What if you miss a dose?
Take the missed dose within 8-12 hours if possible, given the compound's half-life. If more than 12 hours have elapsed, skip the missed dose and resume the regular schedule. Never double up on doses to compensate for missed administrations.
Do men and women use the same dose?
Current research protocols typically use the same dosing ranges for both sexes, though some studies suggest women may require 10-20% lower doses due to differences in body composition and NNMT expression patterns. Individual response monitoring remains more important than sex-based adjustments.
How long should you take 5-Amino-1MQ?
Research study durations vary from 8 weeks to 12 months depending on endpoints.

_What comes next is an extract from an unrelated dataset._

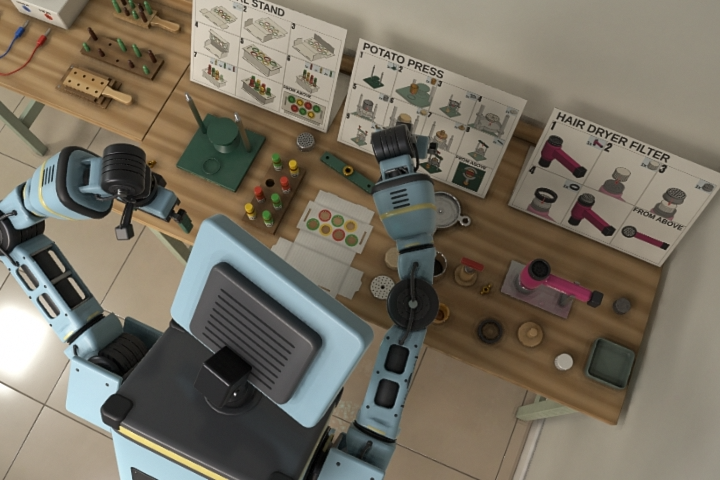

Long-term use beyond research protocols is not recommended due to limited safety data and unknown effects of chronic NNMT inhibition.
Is a higher dose more effective?
Research suggests a plateau effect around 150-200mg daily, with higher doses providing minimal additional NAD+ elevation while potentially increasing adverse effect risk. Optimal dosing focuses on achieving target biomarker levels rather than maximizing dose amounts.
Can 5-Amino-1MQ be combined with other NAD+ supplements?
Combination protocols require careful medical supervision and biomarker monitoring to prevent excessive NAD+ elevation. Research has not established safe and effective combination ratios with other NAD+ pathway modulators.
How quickly does 5-Amino-1MQ work?
Biomarker changes typically appear within 1-2 weeks of consistent dosing, with maximal effects observed after 4-6 weeks of administration. Individual response timing varies based on baseline NNMT activity and metabolic status.
References
- Kraus D, et al. "Nicotinamide N-methyltransferase knockdown protects against diet-induced obesity." Nature. 2014;508(7495):258-262. PMID: 24717514
- Ulanovskaya OA, et al. "NNMT promotes epigenetic remodeling in cancer by creating a metabolic methylation sink." Nat Chem Biol. 2013;9(5):300-306. PMID: 23455543
- Komatsu M, et al. "Molecular cloning, functional expression and tissue distribution of human nicotinamide N-methyltransferase." J Biochem. 1997;122(4):663-669. PMID: 9399567
- Pissios P. "Nicotinamide N-Methyltransferase: More Than a Vitamin B3 Clearance Enzyme." Trends Endocrinol Metab. 2017;28(5):340-353. PMID: 28291578
- Hong S, et al. "Nicotinamide N-methyltransferase regulates hepatic nutrient metabolism through Sirt1 protein stabilization." Nat Med. 2015;21(8):887-894. PMID: 26168293
This content is for informational purposes only and does not constitute medical advice. 5-Amino-1MQ is available for research purposes only and is not FDA-approved for therapeutic use. Consult a licensed healthcare provider and ensure compliance with applicable regulations before participating in any research involving investigational compounds.